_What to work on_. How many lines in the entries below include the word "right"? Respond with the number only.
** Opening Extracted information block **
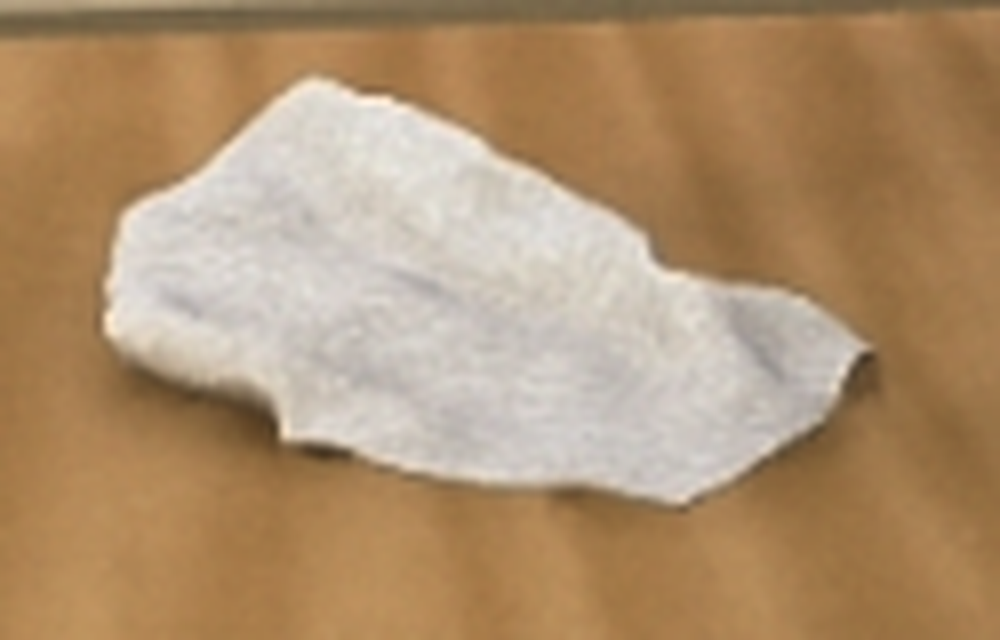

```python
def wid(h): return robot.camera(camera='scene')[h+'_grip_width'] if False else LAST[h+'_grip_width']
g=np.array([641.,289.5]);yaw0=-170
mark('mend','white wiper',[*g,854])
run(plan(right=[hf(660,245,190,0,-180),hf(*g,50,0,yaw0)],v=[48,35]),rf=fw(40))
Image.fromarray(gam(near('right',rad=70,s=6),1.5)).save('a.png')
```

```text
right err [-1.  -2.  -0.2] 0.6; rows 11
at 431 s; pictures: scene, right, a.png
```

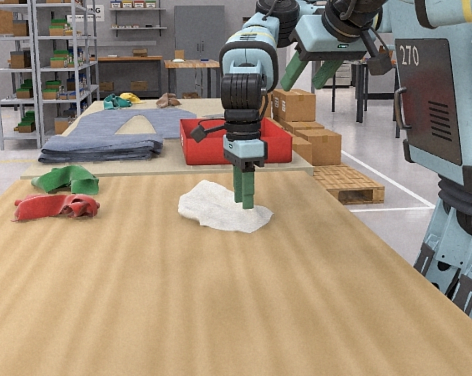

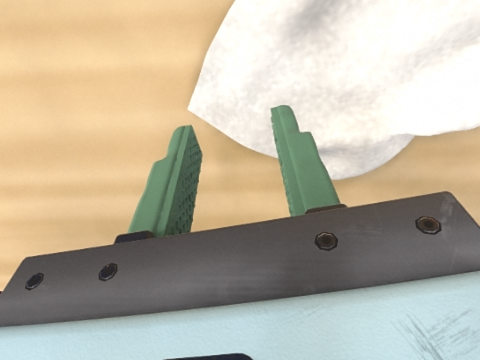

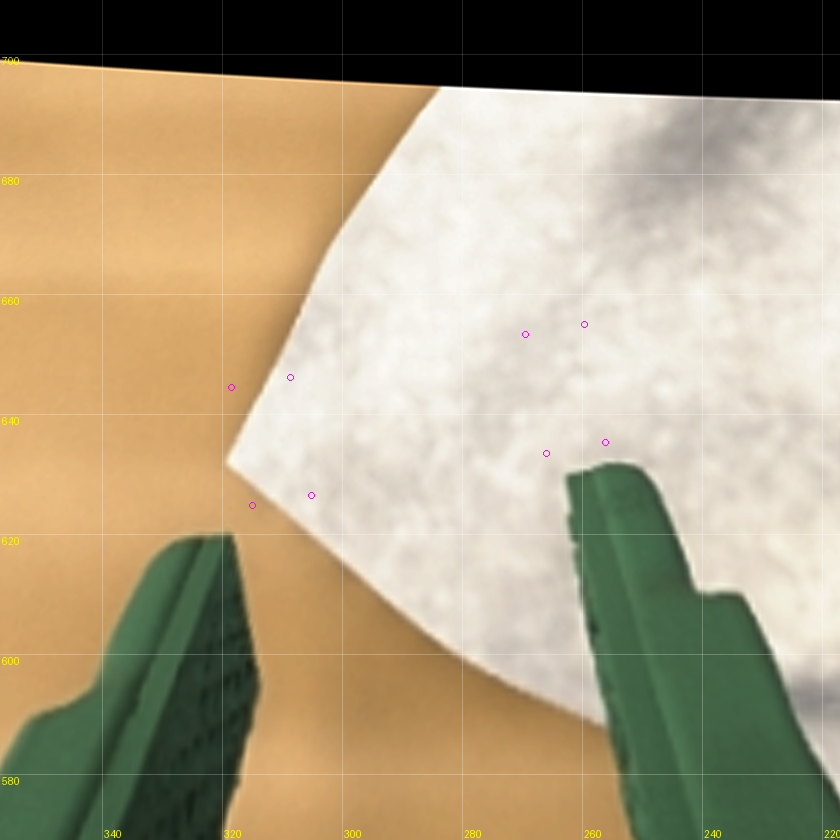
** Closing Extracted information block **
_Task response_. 4